- Theatrical release poster
- Directed by: Gillies MacKinnon
- Written by: Shane Connaughton; Kerry Crabbe;
- Produced by: William P. Cartlidge
- Starring: Albert Finney; Aidan Quinn; Robin Wright; Milo O'Shea;
- Cinematography: Jack Conroy
- Edited by: Humphrey Dixon
- Music by: Jean-Claude Petit
- Production company: The Samuel Goldwyn Company
- Distributed by: The Samuel Goldwyn Company
- Release dates: 22 April 1992 (US); 29 May 1992 (UK);
- Running time: 110 minutes
- Country: Ireland
- Language: English
- Budget: $6 million
- Box office: $4,906,900

= The Playboys =

1992 film by Gillies MacKinnon

The Playboys is a 1992 Irish film directed by Gillies MacKinnon and starring Albert Finney, Aidan Quinn and Robin Wright. The plot follows an unwed young mother whose life is transformed with the arrival of a travelling troupe of actors to her Irish village. The script was written by Shane Connaughton, an Oscar nominee for My Left Foot. The film was shot in his native village Redhills, in County Cavan, Ireland.

== Plot ==
In a small Irish village in 1957, Tara Maguire, a young resolute woman, is the talk of the town because she is having a baby out of wedlock, and refuses to name the father. During Sunday mass she goes into labour giving birth to a baby boy. Sergeant Brendan Hegarty, the local police officer of the Garda Síochána, and Mick, a local landowner, vie for Tara's hand in marriage, but she refuses them both.

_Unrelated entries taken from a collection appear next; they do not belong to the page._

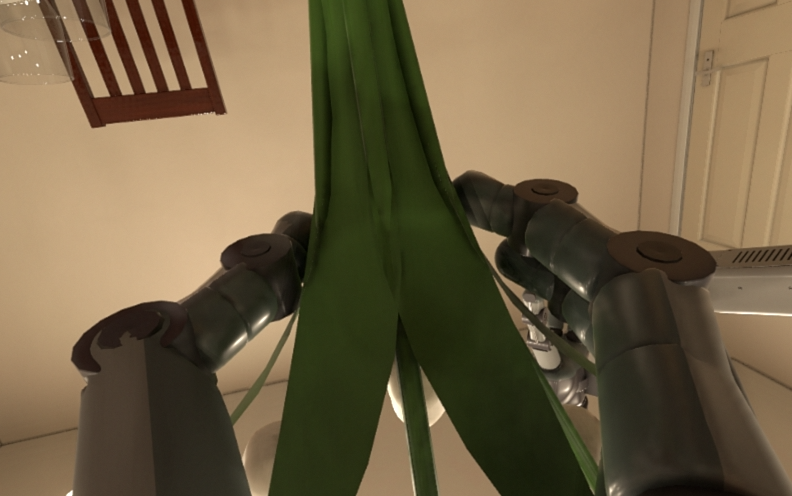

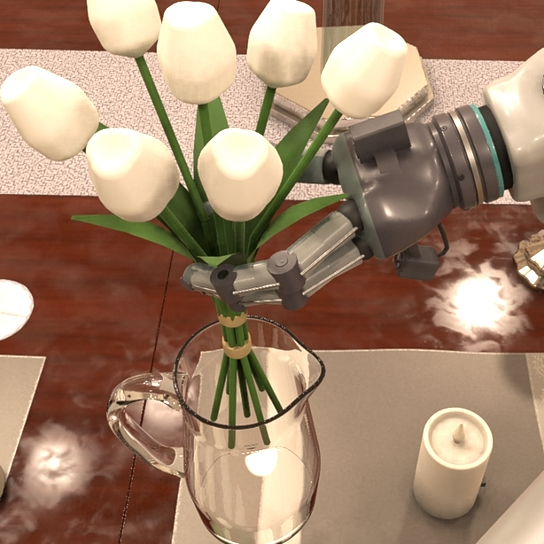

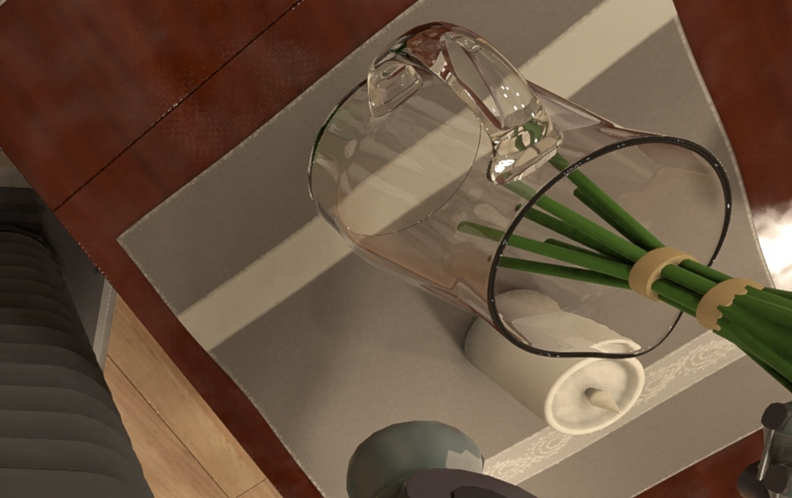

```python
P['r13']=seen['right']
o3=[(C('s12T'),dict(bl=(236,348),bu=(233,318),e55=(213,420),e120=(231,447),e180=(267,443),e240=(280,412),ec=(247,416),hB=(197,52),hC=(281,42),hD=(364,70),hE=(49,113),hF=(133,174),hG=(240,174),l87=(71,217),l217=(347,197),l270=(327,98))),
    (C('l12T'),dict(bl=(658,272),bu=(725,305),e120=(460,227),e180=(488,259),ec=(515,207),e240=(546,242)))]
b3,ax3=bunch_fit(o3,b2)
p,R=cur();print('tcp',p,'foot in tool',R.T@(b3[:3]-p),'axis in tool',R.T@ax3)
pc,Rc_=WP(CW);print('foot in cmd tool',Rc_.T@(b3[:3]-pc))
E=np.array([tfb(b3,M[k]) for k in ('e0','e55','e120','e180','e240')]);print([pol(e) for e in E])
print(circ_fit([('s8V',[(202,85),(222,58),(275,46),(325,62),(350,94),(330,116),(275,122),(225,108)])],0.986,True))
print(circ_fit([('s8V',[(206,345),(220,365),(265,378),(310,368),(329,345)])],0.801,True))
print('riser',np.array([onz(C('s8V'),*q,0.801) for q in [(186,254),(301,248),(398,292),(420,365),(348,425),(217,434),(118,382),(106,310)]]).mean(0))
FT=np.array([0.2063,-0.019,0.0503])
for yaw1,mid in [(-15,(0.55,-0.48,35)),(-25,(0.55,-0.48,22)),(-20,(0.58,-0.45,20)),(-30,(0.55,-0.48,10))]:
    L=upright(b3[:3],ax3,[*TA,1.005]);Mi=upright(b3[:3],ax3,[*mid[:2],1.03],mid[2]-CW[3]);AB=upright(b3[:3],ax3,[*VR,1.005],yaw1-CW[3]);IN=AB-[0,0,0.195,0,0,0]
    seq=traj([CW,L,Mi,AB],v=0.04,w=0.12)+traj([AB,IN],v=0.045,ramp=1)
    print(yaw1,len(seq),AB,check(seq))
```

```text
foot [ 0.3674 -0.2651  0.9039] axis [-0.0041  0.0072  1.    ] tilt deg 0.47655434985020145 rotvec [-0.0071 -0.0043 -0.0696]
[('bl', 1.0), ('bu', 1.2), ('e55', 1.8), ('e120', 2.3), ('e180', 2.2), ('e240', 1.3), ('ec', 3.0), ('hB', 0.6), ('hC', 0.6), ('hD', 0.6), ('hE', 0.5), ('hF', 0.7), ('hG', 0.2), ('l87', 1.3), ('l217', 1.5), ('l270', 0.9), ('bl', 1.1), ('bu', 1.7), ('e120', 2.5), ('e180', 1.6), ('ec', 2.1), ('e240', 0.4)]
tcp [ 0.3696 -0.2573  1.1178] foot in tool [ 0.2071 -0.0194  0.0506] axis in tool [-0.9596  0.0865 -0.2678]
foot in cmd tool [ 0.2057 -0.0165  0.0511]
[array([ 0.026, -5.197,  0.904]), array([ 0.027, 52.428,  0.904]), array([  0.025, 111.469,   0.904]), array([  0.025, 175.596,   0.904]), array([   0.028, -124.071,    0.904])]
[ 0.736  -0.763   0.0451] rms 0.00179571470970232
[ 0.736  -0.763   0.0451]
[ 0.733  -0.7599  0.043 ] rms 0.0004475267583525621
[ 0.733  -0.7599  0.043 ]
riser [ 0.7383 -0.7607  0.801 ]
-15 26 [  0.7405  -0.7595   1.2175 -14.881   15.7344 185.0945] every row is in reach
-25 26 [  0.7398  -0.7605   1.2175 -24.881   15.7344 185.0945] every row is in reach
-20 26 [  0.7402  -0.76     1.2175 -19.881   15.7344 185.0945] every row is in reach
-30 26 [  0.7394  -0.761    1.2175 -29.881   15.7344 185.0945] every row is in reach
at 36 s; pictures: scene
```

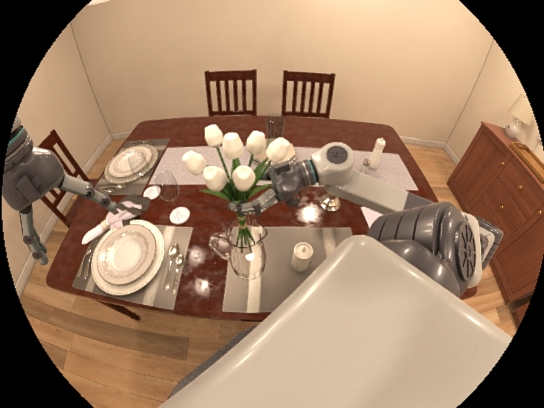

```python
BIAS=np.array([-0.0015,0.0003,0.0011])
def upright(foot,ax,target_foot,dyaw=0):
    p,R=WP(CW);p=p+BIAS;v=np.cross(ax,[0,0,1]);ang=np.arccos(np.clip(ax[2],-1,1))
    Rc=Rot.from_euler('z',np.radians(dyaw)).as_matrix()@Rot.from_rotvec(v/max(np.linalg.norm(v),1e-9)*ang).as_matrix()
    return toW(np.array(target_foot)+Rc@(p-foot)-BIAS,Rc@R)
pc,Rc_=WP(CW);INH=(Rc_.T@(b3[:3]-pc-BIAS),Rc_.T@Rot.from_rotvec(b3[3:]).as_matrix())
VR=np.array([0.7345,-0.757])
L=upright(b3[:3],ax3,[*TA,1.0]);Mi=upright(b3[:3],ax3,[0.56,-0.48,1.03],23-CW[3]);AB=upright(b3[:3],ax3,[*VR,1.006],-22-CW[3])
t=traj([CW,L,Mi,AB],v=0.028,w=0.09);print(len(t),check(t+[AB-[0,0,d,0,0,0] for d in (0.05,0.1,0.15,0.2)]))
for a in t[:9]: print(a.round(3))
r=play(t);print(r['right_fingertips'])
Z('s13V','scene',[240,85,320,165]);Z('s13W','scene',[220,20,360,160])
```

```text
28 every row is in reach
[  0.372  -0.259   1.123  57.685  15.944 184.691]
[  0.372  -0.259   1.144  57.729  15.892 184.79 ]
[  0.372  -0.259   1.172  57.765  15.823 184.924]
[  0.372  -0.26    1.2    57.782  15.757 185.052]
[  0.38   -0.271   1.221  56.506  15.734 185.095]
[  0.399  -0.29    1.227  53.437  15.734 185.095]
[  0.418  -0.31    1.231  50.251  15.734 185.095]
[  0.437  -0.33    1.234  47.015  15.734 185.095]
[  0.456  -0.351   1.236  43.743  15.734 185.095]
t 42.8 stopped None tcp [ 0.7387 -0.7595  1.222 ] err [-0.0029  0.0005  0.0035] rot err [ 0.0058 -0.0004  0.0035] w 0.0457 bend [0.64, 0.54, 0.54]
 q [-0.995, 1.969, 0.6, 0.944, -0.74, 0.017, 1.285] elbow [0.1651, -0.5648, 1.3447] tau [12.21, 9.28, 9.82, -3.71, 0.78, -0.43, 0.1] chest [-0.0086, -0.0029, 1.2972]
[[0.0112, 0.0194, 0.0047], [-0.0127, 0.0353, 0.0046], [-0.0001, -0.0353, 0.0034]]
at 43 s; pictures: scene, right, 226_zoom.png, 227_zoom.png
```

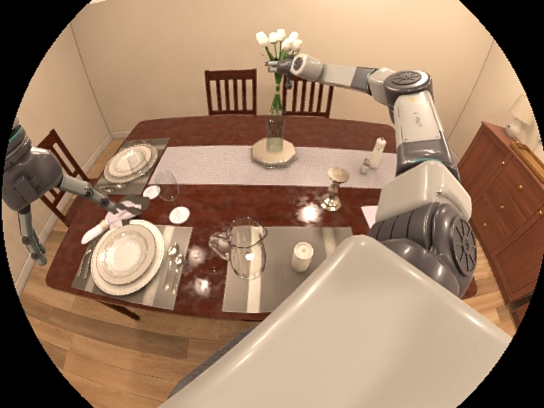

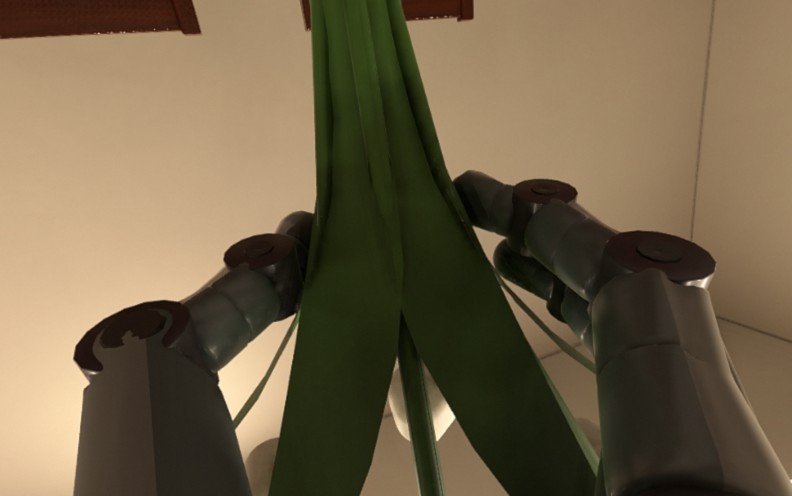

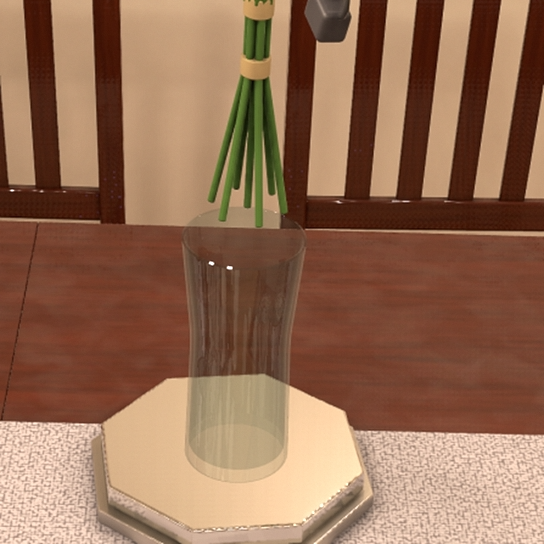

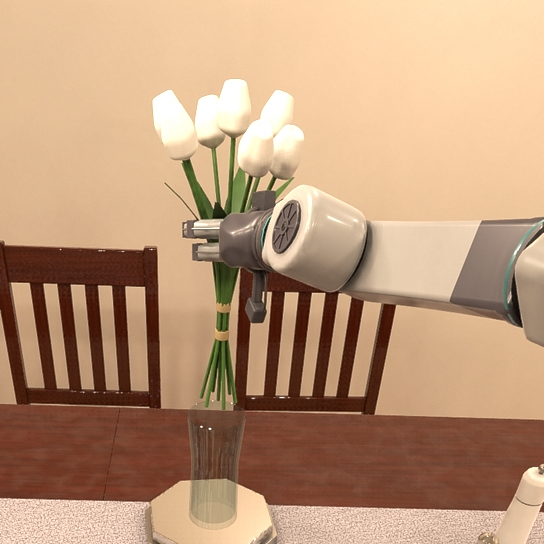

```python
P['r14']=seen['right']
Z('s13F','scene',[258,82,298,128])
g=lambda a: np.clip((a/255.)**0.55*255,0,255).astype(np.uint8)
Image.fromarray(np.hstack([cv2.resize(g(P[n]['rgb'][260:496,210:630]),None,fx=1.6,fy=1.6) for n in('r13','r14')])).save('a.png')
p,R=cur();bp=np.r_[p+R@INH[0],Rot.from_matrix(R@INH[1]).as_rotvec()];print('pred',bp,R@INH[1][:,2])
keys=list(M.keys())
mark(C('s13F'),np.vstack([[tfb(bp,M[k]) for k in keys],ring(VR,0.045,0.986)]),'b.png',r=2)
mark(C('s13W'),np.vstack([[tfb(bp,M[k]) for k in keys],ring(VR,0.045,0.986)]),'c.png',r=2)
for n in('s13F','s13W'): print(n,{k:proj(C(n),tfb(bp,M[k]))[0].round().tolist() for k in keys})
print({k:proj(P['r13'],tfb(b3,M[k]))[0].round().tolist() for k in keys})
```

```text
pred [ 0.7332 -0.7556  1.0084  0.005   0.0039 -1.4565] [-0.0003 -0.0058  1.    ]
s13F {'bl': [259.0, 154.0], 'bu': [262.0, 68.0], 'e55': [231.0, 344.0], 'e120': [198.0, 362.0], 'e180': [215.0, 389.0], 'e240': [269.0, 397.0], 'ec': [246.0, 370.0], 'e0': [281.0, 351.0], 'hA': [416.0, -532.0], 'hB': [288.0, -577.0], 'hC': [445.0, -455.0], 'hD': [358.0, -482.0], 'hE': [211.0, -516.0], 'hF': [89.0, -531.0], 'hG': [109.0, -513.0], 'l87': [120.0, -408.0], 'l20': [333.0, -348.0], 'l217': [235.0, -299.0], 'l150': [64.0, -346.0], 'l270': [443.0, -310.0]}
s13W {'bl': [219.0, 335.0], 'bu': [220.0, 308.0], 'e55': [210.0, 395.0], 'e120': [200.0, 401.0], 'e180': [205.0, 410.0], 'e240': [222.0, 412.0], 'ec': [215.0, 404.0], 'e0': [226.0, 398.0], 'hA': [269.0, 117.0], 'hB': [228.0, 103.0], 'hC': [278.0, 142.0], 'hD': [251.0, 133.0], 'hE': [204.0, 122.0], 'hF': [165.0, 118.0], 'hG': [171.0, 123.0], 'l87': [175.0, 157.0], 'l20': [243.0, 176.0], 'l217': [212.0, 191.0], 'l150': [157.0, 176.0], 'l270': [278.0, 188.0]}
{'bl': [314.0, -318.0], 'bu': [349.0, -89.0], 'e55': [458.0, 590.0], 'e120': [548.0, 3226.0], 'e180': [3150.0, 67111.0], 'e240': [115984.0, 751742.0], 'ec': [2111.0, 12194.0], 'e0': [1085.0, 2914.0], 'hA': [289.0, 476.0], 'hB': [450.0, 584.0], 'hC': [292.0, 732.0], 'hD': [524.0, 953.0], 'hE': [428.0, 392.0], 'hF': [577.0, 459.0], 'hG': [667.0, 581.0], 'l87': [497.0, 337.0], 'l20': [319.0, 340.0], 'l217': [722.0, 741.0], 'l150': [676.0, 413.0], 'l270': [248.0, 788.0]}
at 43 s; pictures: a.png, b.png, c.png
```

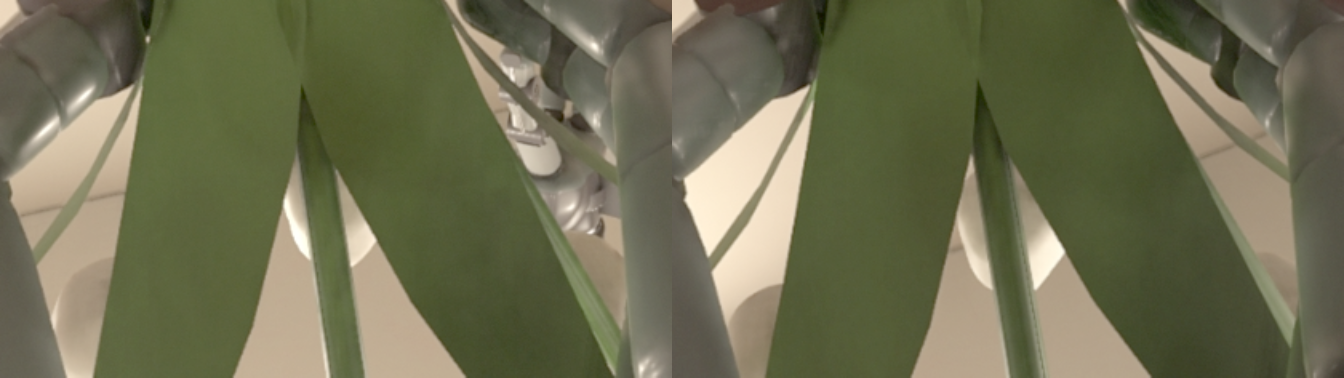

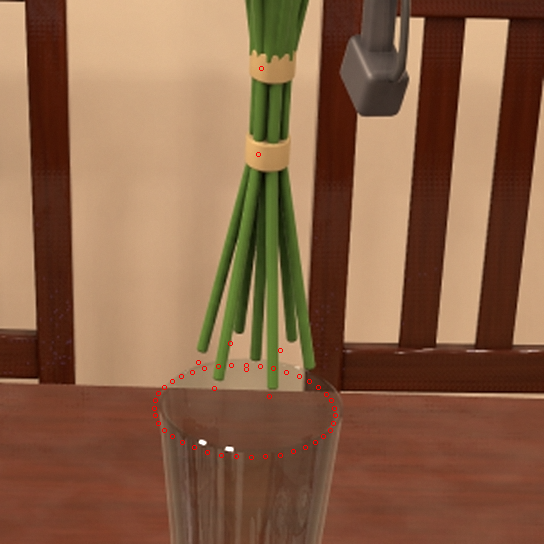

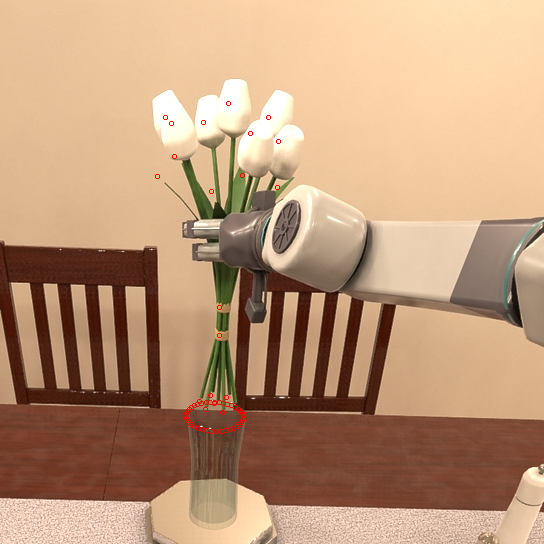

Mick loses his cattle and facing financial ruin commits suicide. People in town blame his death on Tara's rejection. The local priest, Father Malone, attempts to compel Tara to marry the constable before another tragedy takes place. But Tara is not in love with the solemn and older Sgt. Hegarty, a reformed alcoholic, who hides the fury of his unrequited love for Tara in his devotion for her. He carves a cradle for the baby, but Tara vehemently refuses the gift and his attentions.

The beautiful and strong willed Tara lives with her sister Brigid and is determined to make it on her own. She supplements her income as a dressmaker, raising chickens in her garden and smuggling goods from the nearby border with Northern Ireland. However, in this she has to face Hegarty who discovers her secret illegal dealings while riding his bicycle at night looking for smugglers on the roads.

The arrival of a shabby troupe of travelling actors called the "Playboys", stirs the town. Tara surprises Tom, one of the actors, stealing one of her chickens. He has to pay for it, but he is smitten with her beauty and her character. They flirt and spar around the village, all under the resentful eye of the constable. The Playboys are a success in the sleepy village and the tent is full when the show starts at night. One of their numbers with female dancers lifting their skirts causes a furious response from Father Malone, who has another opinion of what is wholesome entertainment. The actors are forced to switch to staging Othello. A blind woman gets so excited during a show that she suddenly regains her vision. Not only do the group of actors have to deal with discord when the time to share the dividends comes, but the recent arrival of television threatens the survival of their art.

The romance between Tara and Tom grows slowly over the few days the theatrical company is in the village. Her past has made her suspicious of men, and Sgt. Hegarty's intrusions provide an added obstacle. He tells her that Tom is a liar who already has a wife, which turns out not to be true. Sgt. Hegarty also confronts Tom and tells him that Hegarty is the father of the baby, but Tara assures Tom that not only she does not have any feelings for the constable but that the baby was conceived on a lonely night without deep feeling involved on her part.

One of the actors is involved with the IRA and has smuggled some explosives. When the explosives are accidentally discovered by Hegarty he blames his rival. Tom is framed as an IRA man, but he breaks out of jail with Tara's help. When Gone With the Wind plays at the local cinema, the actors stage an instant, improvised knock-off of it, with Atlanta burning while Tom struggles with his lines in the role of Rhett Butler. Comically, Fred has to take the role of Mammy. During the show the triangle between Tara, Tom and Sergeant Hegarty comes to a boiling point. The performance is interrupted by the frantic Brigid. Hegarty, drunk, has taken the baby. He comes to the tent, still drunk, but gives the baby back to Tara. There is a confrontation between Tom and the Sergeant, but the Sergeant painfully loses in a public fist fight with Tom. Even after this defeat, he trashes the tent. The next day the time for the playboys to leave has come. Hegarty, now jobless and in civilian clothes, also leaves the town for good. Tom is happily surprised when Tara decides to join the group with her baby and share a life together, perhaps in the end to take on a new life with Tom in America.

==Reception==
The Playboys received positive reviews from critics. It holds a rating of 92% on Rotten Tomatoes from 24 reviews.